Perhaps there is something on the intertubes that summarizes Berkshire takeovers, and we could look at the most recent ones.

I'll start building, with public company acquisitions that come to mind:

1995: GEICO (Berkshire already owned about half, for many years I believe; so it sort of counts as a takeover, with 50% being the point of no return)

2009: BNSF (22.6% stake prior to offer; 31.5% premium; subsequent divestment of other rail stakes)

2013: Heinz (bought 50%, along with his Brazilian friends, after owning a smaller but significant stake: sort of counts as a takeover, I'd say)

2014: Duracell (this was just a branch of P&G, so I don't think it helps us)

2015: Precision Castparts (3% stake prior to the offer; 21% premium)




These are all potential 'numerator' cases, where the takeover happened. The 'denominators' would be these, plus the cases where Berkshire built up a significant stake, but DIDN'T end up making an offer. These would maybe include, off the top of my head:

American Express: bought 5% in the 60s, with the salad oil crisis, has been around 20% recently, probably doesn't count since I don't think Berkshire is allowed to take over a bank, or if it did, it would be regulated as a bank, which it doesn't want)

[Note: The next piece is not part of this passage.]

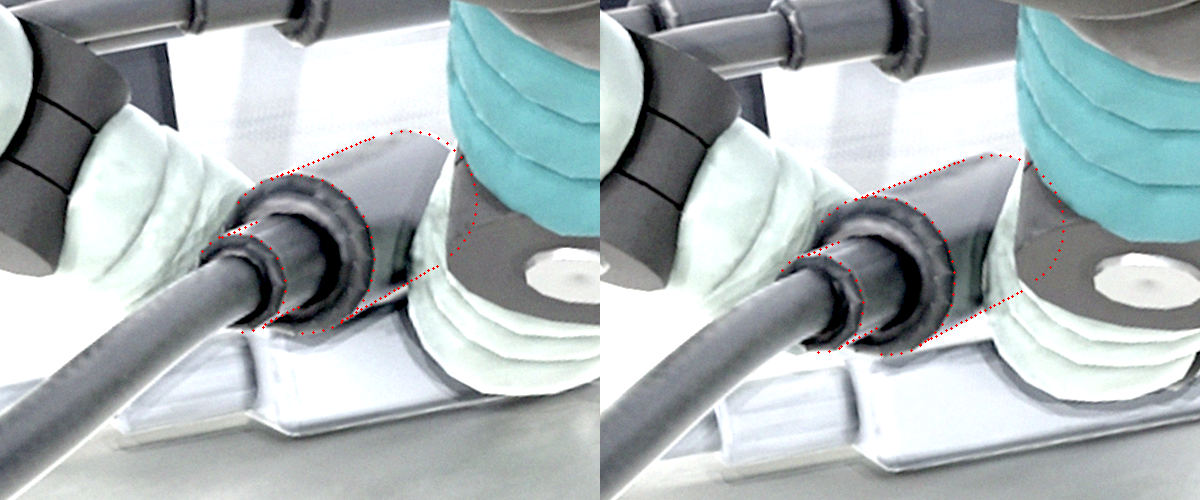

Coca-Cola: roughly 10%, no movement for years

USG: bought around 2000, got up to a 30% stake, never bought (opposed a German takeover in 2018 and lost; this is maybe a special case because any rational shareholder would have been afraid of the asbestos liabilities and wanted to keep it at arm's length; however, it IS the first example of a 20%+ stake that didn't get eventually bought)

Moody's (in 2007, Berkshire owned 19% of shares, but cut way back after the financial crisis, so this would be a case where he stopped before 20% and never pulled the trigger)

P&G (I don't think Berkshire ever owned more than about 3-4%)

USG Corp: Berkshire once had a big stake, 17% in 2007, but never bought. Making that 20% line look important.

Other banks: Bank of America, Bank of NY Mellon, US Bancorp, others maybe


Perhaps others could add to this list.